Résumé de la décision
M. A... a demandé au juge des référés du tribunal administratif de Paris la prescription d'une expertise pour évaluer les désordres acoustiques dans son logement, qui appartient à un immeuble géré par le ministre de la défense. Le juge des référés a fait droit à cette demande, mais la cour administrative d'appel de Paris a annulé cette ordonnance et a rejeté la demande d'expertise. M. A... s'est pourvu en cassation. La décision de la Cour suprême administrative a annulé l'arrêt de la cour d'appel, concluant que M. A... avait droit à l'expertise, et a condamné l'État à lui verser 3 000 euros pour couvrir les frais non compris dans les dépens.
Arguments pertinents
La décision repose sur plusieurs erreurs de droit commises par la cour administrative d'appel :
1. Droit à l'expertise : Le juge des référés n’était pas habilité à rejeter la demande d'expertise sur la base de l'irrecevabilité d'un recours contentieux ultérieur. En effet, comme le stipule l'article R. 532-1 du Code de justice administrative, le juge peut prescrire toute mesure utile d'expertise, sans se prononcer sur les chances de succès des prétentions sous-jacentes.
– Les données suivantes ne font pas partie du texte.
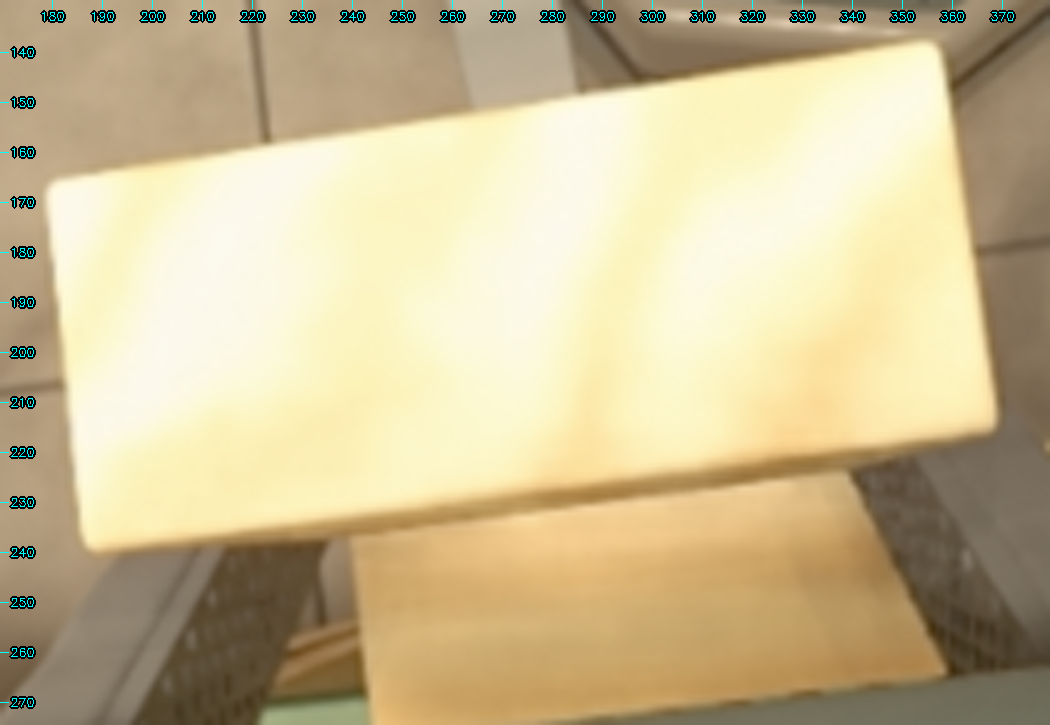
> « le juge des référés peut, sur simple requête et même en l'absence de décision administrative préalable, prescrire toute mesure utile d'expertise ou d'instruction. »
2. Engagement de la responsabilité de l'État : La cour a jugé que le fait que M. A... n’ait aucun droit à un logement attribué par le ministre de la défense ne retirait pas la possibilité d'engager la responsabilité de l'État à cause des désordres. La décision a donc erronément appliqué le principe de la responsabilité administrative, en omettant de considérer que des désordres peuvent engager la responsabilité de l'État même en l'absence de droit à un logement.
> « la seule circonstance que le ministre de la défense n'ait pas été tenu d'attribuer un logement à M. A... ne faisait pas obstacle à ce que la responsabilité de l'Etat pût être engagée. »
Interprétations et citations légales
L'analyse des textes juridiques applicables révèle plusieurs points d'interprétation cruciaux :
- Code de justice administrative - Article L. 511-1 : Ce texte établit que le juge des référés agit dans un cadre provisoire et indique que les décisions se prennent rapidement, ce qui justifie son aptitude à statuer, même en l'absence de décision administrative préalable.
- Code de justice administrative - Article R. 532-1 : La portée de cette disposition est fondamentale pour permettre au juge des référés de prescrire des expertises nécessaires à la compréhension d’un litige, sans préjuger de l’issue du contentieux principal. Cette distinction est essentielle pour le bon fonctionnement des mesures provisoires dans le cadre de la justice administrative.
Ces interprétations soulignent que le rôle du juge des référés est de garantir les droits des requérants en matière de protection temporaire, indépendamment de l'existence d'une reconnaissance formelle de droits à la charge de l'État. En conclusion, la décision a rectifié des erreurs de droit et réaffirmé la fonction des mesures préventives dans la jurisprudence administrative.